Variants of zebrafish finTRIM ORFs. Schematic representation of the zebrafish expressed ftr sequences from group A. Protein sequences were predicted from 3'RACE clones that included a polyA tail. Since the consensus RACE primer was designed in the coding region (in the RING region), the N-termini of the proteins was extrapolated from the corresponding genomic sequences in zv7. Colors of protein domains are as in Figure 1 (plus the grey box representing a chromodomain).

Figure 4

finTRIMs represent a teleost-specific multigenic family. (A). Multiple alignment of representative teleost finTRIM protein sequences. Rainbow trout (onmy) [GenBank:AM887799], zebrafish (dare) (ftr14, [GenBank:XM_692536]), channel catfish (icpu) ([GenBank:BM424798], medaka (orla) (Ensembl: ENSORLP00000003320), Stickleback (gaac) (Ensembl, Linkage group III: 14324861–14326501; GENSCAN00000022585), Pufferfish (teni) (Ensembl GSTENT00020235001). (B and C) Phylogenetic trees (NJ, boostrap = 1000) of the finTRIM and their relatives, based on the RBB (B) and B30.2 (C) regions. finTRIM accession numbers are as in (A); other sequences from zebrafish: Bty (bloodthirsty) [GenBank: NP_001018311]; TRIM25, [GenBank: NP_956469]; TRIM16, [GenBank: XR_029737]; from human: TRIM16, [SwissProt: Q99PP9]; TRIM25, [SwissProt: Q14258]; TRIM39, [GenBank: NP_742013]; from chicken: TRIM25, [GenBank: XP_415653]; from salmon: TRIM25 [gene index TC35355 accessible at ]; from xenopus: TRIM16a, [GenBank: AAH74300]; TRIM16b, [GenBank: NP_001086184]; TRIM25, [Ensembl Xenopus genome scaffold255: 821309_819660]; TRIM39, [Ensembl Xenopus genome scaffold709: 241758_272825].

Figure 5

Conserved synteny of finTRIM-like genes in teleosts. The locations of ftr82/83, trim25 and trim16 is schematically represented in the context of gene markers in zebrafish, stickleback, medaka, human, mouse and chicken to show conserved synteny groups. The gene locations are indicated (in Kb) in the table, according to the last assembly available for each species at the ensembl website (medaka: HdrR; stickleback: BROAD S1; zebrafish: zv7; human: NCBI 36; mouse: NCBI m37).

Figure 6

Positive selection in the B30.2 domain. Distribution of hypervariable and positively selected residues in a multiple alignment of B30.2 domains from representative zebrafish and rainbow trout finTRIMs (Dareftr13: [GenBank: XM_695031], Onmyref21: [GenBank: XM_695031], human TRIM21 (HosaTRIM21) and TRIM5α (HosaTRIM5α).

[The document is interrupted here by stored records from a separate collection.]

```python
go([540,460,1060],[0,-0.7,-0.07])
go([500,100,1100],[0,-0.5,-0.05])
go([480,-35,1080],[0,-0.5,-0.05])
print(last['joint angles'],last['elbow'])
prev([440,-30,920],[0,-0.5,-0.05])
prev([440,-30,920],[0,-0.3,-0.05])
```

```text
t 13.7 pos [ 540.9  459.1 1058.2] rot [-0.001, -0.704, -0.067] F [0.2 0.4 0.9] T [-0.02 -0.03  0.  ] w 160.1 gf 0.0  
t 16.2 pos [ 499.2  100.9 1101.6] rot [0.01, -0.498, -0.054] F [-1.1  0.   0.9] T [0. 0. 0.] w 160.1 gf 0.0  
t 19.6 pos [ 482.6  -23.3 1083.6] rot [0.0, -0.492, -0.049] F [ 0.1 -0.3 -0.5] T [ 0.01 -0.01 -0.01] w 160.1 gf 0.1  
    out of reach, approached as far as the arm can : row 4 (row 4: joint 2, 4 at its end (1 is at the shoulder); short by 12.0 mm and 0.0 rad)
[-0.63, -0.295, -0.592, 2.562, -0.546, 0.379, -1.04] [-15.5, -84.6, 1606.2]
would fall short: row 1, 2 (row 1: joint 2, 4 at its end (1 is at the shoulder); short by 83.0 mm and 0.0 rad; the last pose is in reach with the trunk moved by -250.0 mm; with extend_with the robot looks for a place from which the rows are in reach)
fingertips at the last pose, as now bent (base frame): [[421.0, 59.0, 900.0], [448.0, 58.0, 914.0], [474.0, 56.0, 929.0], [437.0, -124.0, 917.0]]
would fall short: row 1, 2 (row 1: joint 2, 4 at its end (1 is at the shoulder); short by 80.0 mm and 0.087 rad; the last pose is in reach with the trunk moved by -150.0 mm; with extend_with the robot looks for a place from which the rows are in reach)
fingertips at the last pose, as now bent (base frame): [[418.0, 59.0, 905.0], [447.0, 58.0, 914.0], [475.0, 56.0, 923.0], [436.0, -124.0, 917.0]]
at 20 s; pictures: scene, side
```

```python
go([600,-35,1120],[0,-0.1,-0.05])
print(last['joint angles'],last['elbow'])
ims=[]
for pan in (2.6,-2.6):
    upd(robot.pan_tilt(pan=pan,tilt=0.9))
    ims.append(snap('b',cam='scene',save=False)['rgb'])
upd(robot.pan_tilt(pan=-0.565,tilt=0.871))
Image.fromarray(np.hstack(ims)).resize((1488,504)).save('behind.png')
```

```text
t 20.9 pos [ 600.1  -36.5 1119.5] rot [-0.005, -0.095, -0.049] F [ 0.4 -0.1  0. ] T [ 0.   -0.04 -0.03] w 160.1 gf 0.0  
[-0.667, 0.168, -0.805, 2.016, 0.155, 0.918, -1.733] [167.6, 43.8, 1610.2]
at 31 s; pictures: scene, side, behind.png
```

Sites that are less than 80% conserved among zebrafish or among trout sequences are indicated in red. Positively selected sites (among zebrafish finTRIMs: this study; among primate TRIM5α : previous work of Sawyer et al [44]) are boxed in blue when detected under models 2a and 8. One site was positive under M8 but not under M2 and is boxed in green. β-strands identified from the TRIM21 structure B30.2 sequence are indicated by dark (PRY) or light (SPRY) blue arrows [16]. The variable loop-connecting strands are named VL1–VL6. The four hypervariable regions of the TRIM5α B30.2 domain are underlined [27]. The detailed PAML results for each position under positive selection are available in Additional file 6, Table S4. The purple 'R' indicates the recombination site identified by GARD.

Figure 7

Distance tree of finTRIM B30.2 domains and related sequences. The domain organization of finTRIM and NLR proteins is represented in (A). A typical alignment of the B30.2 protein sequences from group A ftr (ftr35) and NLR (chr5_32382364) is shown in (B). B30.2 domains of the zebrafish fintrims and btrs as well as those extracted from related trims of other vertebrates (human and xenopus trim16, human trim39, Atlantic salmon, zebrafish, xenopus, chicken and human trim25; see Figure 4 for accession numbers) were aligned with related B30.2 sequences from nlrs, and a distance tree was produced using mega4 (NJ, boostrap = 1000); high bootstrap values of key nodes are indicated (C).

Figure 8

Tentative evolutionary pathway of fintrims and their relatives in vertebrates. The genes identified in the genomes of different vertebrate groups are indicated on the right. Since the current draft of the elephant shark genome is still partial, the absence of fintrim and btr is unsure, which is indicated by '?'.